3° La pratique de la fécondation artificielle dans le mariage faisant appel à une tierce personne est toujours défendue :

La fécondation artificielle dans le mariage, mais produite par l'élément actif d'un tiers, est également immorale et, comme telle, à réprouver sans appel.

Seuls les époux ont un droit réciproque sur leur corps pour engendrer une vie nouvelle, droit exclusif, incessible, inaliénable. Et cela doit être, en considération aussi de l'enfant. A quiconque donne la vie à un petit être, la nature impose, en vertu même de ce lien, la charge de sa conservation et de son éducation. Mais entre l'époux légitime et l'enfant, fruit de l'élément actif d'un tiers (l'époux fût-il consentant) il n'existe aucun lien d'origine, aucun lien moral et juridique de procréation conjugale.

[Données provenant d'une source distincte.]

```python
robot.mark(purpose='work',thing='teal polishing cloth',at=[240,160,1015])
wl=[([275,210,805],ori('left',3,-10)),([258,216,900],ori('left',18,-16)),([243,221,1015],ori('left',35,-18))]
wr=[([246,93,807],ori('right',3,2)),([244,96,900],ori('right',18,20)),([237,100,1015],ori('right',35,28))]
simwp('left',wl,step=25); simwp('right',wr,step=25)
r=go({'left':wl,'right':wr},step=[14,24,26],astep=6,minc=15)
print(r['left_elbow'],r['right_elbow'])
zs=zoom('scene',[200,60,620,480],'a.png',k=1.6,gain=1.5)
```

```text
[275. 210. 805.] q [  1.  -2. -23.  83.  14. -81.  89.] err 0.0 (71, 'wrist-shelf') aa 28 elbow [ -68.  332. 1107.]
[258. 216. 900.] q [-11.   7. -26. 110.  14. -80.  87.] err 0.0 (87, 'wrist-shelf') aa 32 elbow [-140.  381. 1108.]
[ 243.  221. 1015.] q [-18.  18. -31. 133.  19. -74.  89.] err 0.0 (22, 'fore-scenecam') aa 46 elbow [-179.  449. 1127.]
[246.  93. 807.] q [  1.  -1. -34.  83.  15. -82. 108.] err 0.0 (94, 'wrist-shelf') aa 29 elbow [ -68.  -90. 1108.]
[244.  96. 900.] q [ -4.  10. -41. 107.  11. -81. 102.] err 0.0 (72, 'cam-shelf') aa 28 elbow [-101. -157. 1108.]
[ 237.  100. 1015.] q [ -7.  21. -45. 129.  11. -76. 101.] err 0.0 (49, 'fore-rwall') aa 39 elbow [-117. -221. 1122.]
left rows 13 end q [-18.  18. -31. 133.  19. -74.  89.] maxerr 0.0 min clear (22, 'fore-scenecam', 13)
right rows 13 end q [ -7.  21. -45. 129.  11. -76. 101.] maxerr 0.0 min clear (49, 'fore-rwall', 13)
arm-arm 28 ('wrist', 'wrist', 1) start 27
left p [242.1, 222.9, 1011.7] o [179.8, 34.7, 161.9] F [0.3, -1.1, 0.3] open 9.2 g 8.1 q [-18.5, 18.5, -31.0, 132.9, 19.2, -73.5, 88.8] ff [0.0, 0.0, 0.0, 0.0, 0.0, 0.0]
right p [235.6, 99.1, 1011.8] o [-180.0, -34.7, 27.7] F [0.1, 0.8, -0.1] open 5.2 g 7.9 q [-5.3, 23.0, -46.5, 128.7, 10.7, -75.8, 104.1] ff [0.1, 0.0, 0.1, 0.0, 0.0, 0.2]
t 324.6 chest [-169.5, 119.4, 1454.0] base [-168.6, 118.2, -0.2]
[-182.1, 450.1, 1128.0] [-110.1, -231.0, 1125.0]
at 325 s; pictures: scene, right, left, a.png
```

4° La pratique de la fécondation artificielle dans le mariage par les époux eux-mêmes demeure illégitime :

Quant à la licéité de la fécondation artificielle dans le mariage qu'il Nous suffise, pour l'instant, de rappeler ces principes de droit naturel : le simple fait que le résultat auquel on vise est atteint par cette voie, ne justifie pas l'emploi du moyen lui-même ; ni le désir, en soi très légitime chez les époux, d'avoir un enfant, ne suffit pas à prouver la légitimité du recours à la fécondation artificielle qui réaliserait ce désir.

Il serait faux de penser que la possibilité de recourir à ce moyen pourrait rendre valide le mariage entre personnes inaptes à le contracter du fait de l'impedimentum impo-tentiae.

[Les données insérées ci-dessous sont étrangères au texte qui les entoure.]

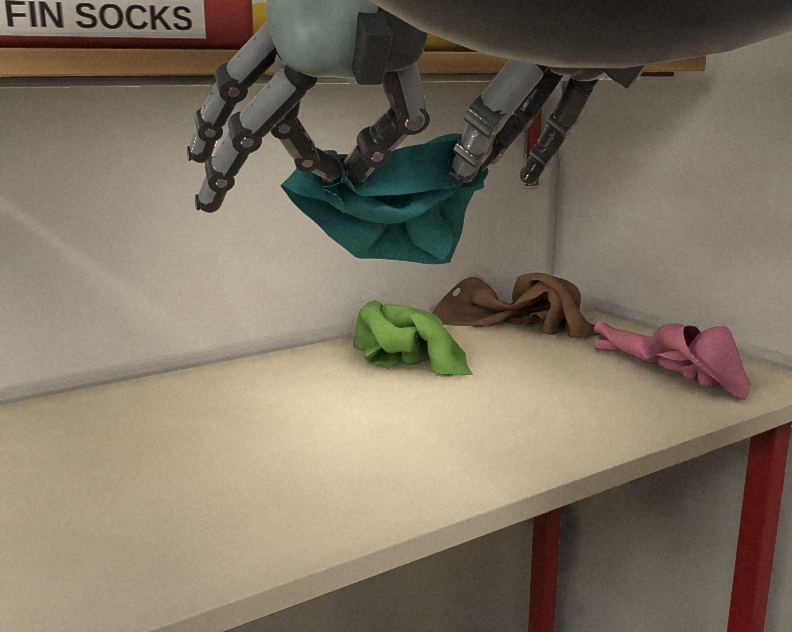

D'autre part, il est superflu d'observer que l'élément actif ne peut jamais être procuré licitement par des actes contre nature.

Bien que l'on ne puisse a priori exclure de nouvelles méthodes, pour le seul motif de leur nouveauté, néanmoins en ce qui touche la fécondation artificielle, non seulement il y a lieu d'être extrêmement réservé, mais il faut absolument l'écarter.

Il n'y a qu'un cas où les procédés nouveaux peuvent être employés, c'est pour faciliter l'acte naturel :

En parlant ainsi, on ne proscrit, pas nécessairement l'emploi de certains procédés artificiels destinés à faciliter l'acte naturel, soit à faire atteindre sa fin à l'acte naturel normalement accompli.

Le Pape rappelle le principe tout à fait général qui doit servir de guide pour résoudre tous les cas :

Qu'on ne l'oublie pas : seule la procréation d'une nouvelle vie selon la volonté et le plan du Créateur porte avec elle, à un degré étonnant de perfection, la réalisation des buts poursuivis. Elle est à la fois conforme à la nature corporelle et spirituelle et à la dignité des époux, au développement normal et heureux de l'enfant.

Pie XII invite les médecins catholiques à pratiquer leurs devoirs et, par leur exemple, à entraîner les autres à respecter fidèlement les exigences de la morale :

Votre esprit sincèrement religieux, et votre présente démarche, chers fils et chères filles, sont un gage de votre indéfectible fidélité à tous vos devoirs de médecins catholiques, un gage aussi de votre volonté à contribuer, par votre exemple et votre influence, à promouvoir parmi vos collègues et vos disciples, parmi vos clients et leurs familles, les principes qui vous inspirent vous-mêmes. C'est dans cette confiance, que, avec toute l'effusion paternelle de Notre coeur, Nous vous donnons, à vous, à vos familles, à tous ceux qui vous sont chers, Notre Bénédiction apostolique.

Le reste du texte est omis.